On Sun, Feb 03, 2002 at 10:16:29AM +0100, Oliver Neukum wrote:
> 
> >> > For this case, I'd argue that a driver shouldn't be allocating a urb
> >> > within an interrupt at all :)
> >> 
> >> In this case that can be done. But it's not an answer to all such problems.
> >
> >Why not?  Are there other times we need to allocate an urb in this
> >manner (where we can't call schedule())?
> 
> Then you start coding around a limitation in the API.
> As submitting with a spinlock held must work and needs a gfp
> parameter to work cleanly, we might as well make a consistent change.

Hm, I'm almost persuaded.  Anyone else have an opinion here?
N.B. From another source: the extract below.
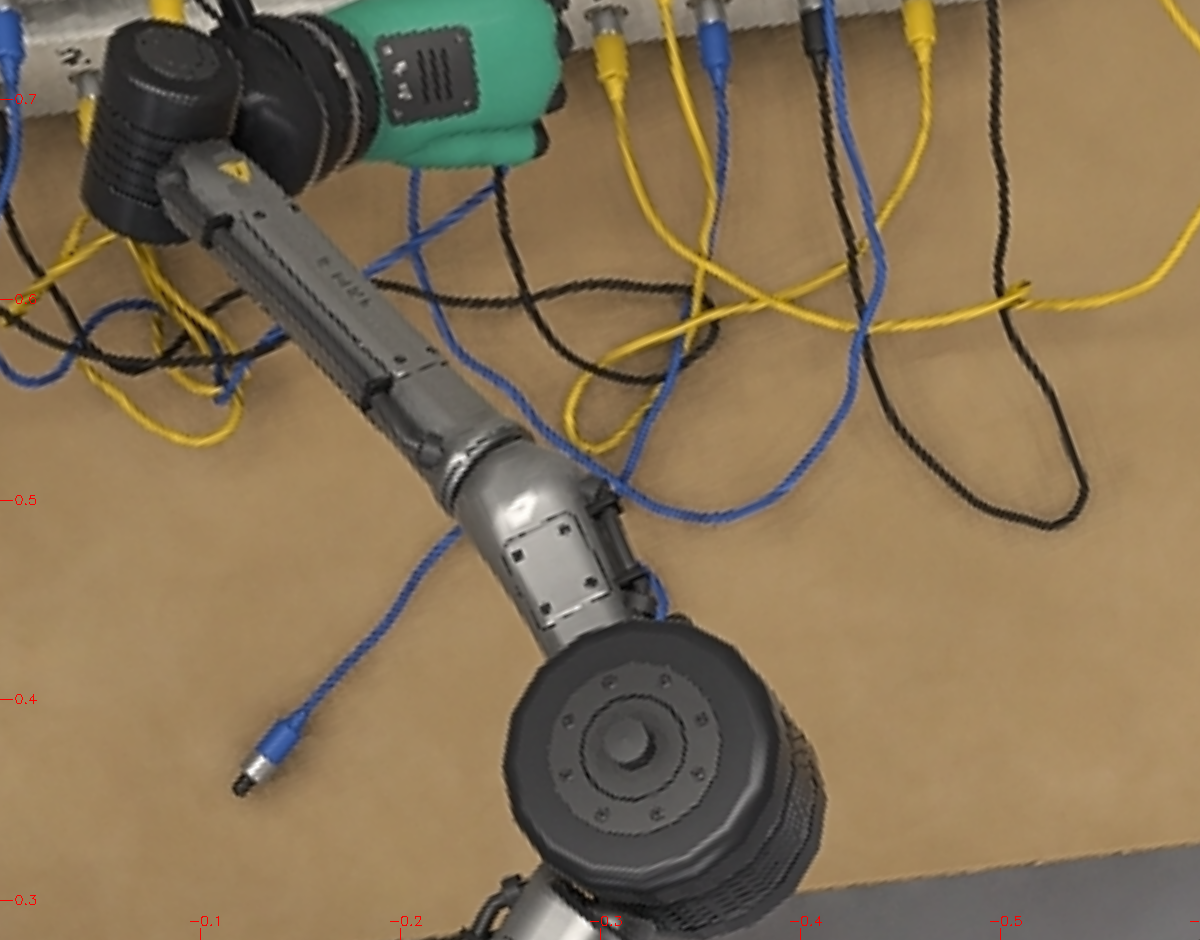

> >> int usb_revoke_urb_sync(struct urb *urb);
> >> int usb_revoke_urb_async(struct urb *urb);
> >
> >Are you trying to split up the current usb_unlink_urb() case?  Do you
> >think this is really necessary?
> 
> Much better. The networking drivers have a need to unlink
> the same urb both asynchronously and synchronously.
> Furthermore it allows functionality to be shifted from the HCDs
> to usbcore.

Ok, can you change it to usb_unlink_urb_sync() and
usb_unlink_urb_async()?

> >> void usb_wait_completion(struct urb *urb);
> >
> >I like this.  It would probably clean up a lot of driver code, right?
> 
> Make it free of races. As recent discussions have showed there's
> a fundamental disagreement on how usb_unlink_urb() should
> work with respect to running completion handlers.
> As a completion handler may be running even after a synchronous
> unlink has returned, almost all drivers have a race on disconnect.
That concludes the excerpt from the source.